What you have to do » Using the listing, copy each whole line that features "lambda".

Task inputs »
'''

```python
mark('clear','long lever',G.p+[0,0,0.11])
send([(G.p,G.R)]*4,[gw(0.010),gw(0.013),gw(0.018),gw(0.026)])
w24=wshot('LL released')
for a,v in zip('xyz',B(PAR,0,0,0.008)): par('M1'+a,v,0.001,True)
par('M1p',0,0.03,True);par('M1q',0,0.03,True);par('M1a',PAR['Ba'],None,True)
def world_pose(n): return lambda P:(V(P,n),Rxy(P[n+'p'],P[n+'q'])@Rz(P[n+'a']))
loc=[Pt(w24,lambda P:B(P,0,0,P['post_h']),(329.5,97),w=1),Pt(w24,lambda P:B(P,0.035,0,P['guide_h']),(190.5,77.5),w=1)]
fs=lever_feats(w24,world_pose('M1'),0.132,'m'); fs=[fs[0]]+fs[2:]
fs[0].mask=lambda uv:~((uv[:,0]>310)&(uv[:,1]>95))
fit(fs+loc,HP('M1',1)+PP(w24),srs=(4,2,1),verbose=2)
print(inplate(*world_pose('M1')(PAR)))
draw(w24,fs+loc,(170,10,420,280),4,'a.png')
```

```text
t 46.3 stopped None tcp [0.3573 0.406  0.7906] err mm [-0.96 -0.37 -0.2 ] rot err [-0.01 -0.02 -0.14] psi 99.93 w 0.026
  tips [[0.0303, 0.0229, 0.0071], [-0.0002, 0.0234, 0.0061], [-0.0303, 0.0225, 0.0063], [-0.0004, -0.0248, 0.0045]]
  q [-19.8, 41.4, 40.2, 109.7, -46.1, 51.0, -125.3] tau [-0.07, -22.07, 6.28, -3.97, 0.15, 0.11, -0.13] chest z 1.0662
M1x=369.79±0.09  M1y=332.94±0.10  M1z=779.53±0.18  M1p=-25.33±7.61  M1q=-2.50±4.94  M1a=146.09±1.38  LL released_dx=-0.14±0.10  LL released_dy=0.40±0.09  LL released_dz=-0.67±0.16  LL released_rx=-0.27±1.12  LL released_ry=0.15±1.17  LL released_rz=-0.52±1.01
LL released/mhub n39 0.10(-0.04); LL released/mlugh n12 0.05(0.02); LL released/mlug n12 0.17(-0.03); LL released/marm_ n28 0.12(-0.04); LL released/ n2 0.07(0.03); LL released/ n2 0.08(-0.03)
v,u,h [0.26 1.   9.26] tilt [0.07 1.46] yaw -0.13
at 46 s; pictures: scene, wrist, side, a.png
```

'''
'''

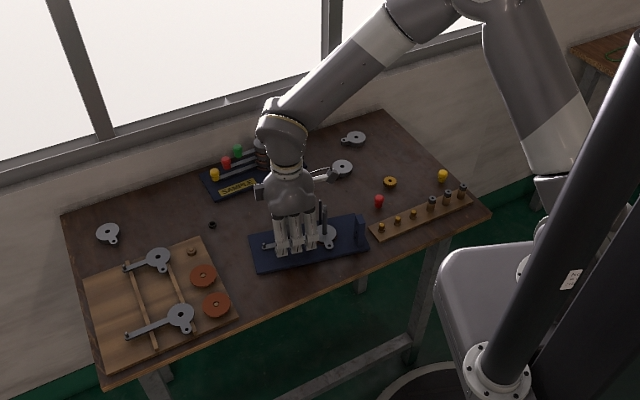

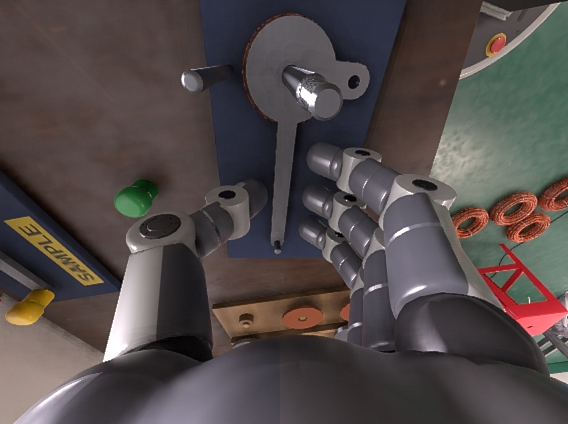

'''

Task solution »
def world_pose(n): return lambda P:(V(P,n),Rxy(P[n+'p'],P[n+'q'])@Rz(P[n+'a']))
loc=[Pt(w24,lambda P:B(P,0,0,P['post_h']),(329.5,97),w=1),Pt(w24,lambda P:B(P,0.035,0,P['guide_h']),(190.5,77.5),w=1)]
fs[0].mask=lambda uv:~((uv[:,0]>310)&(uv[:,1]>95))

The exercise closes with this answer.